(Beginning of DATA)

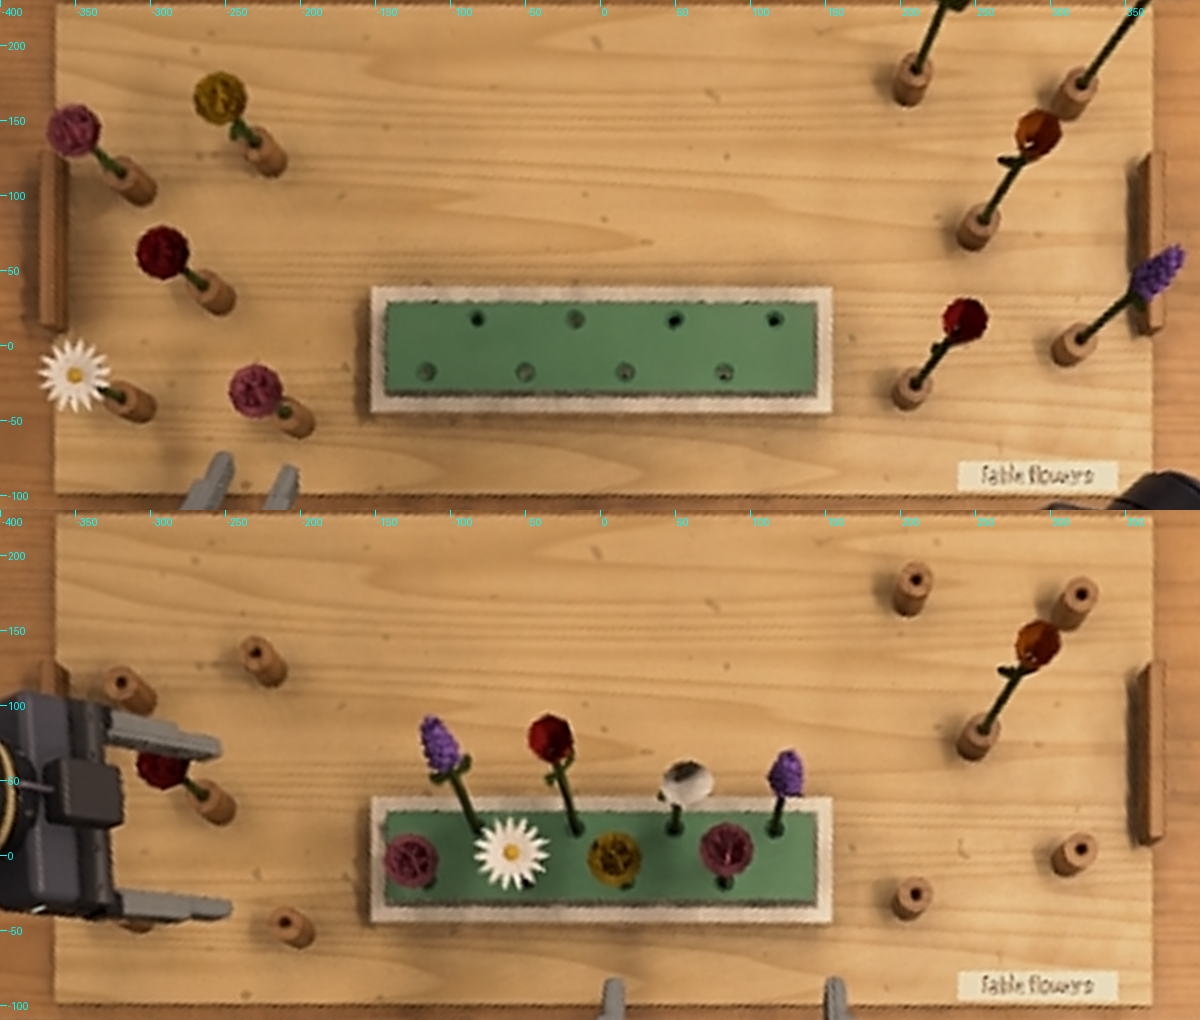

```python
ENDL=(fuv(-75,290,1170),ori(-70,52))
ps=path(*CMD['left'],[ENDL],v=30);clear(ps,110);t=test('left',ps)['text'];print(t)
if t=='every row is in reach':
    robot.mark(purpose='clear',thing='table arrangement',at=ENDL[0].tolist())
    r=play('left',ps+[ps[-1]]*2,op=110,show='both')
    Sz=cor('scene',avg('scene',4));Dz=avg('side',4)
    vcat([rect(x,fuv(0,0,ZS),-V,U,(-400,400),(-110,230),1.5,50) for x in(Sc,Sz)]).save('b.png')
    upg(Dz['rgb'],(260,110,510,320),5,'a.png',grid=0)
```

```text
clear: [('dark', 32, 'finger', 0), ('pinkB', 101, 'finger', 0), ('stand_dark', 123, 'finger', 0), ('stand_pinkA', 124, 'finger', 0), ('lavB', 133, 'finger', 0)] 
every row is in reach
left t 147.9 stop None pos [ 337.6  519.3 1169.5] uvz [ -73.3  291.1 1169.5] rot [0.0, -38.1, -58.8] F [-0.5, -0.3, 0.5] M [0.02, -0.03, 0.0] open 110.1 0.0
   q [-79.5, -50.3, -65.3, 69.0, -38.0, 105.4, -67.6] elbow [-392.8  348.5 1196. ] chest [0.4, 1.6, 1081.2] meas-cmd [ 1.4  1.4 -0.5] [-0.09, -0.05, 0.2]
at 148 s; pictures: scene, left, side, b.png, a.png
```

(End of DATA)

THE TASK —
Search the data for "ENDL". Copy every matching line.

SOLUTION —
ENDL=(fuv(-75,290,1170),ori(-70,52))
ps=path(*CMD['left'],[ENDL],v=30);clear(ps,110);t=test('left',ps)['text'];print(t)
    robot.mark(purpose='clear',thing='table arrangement',at=ENDL[0].tolist())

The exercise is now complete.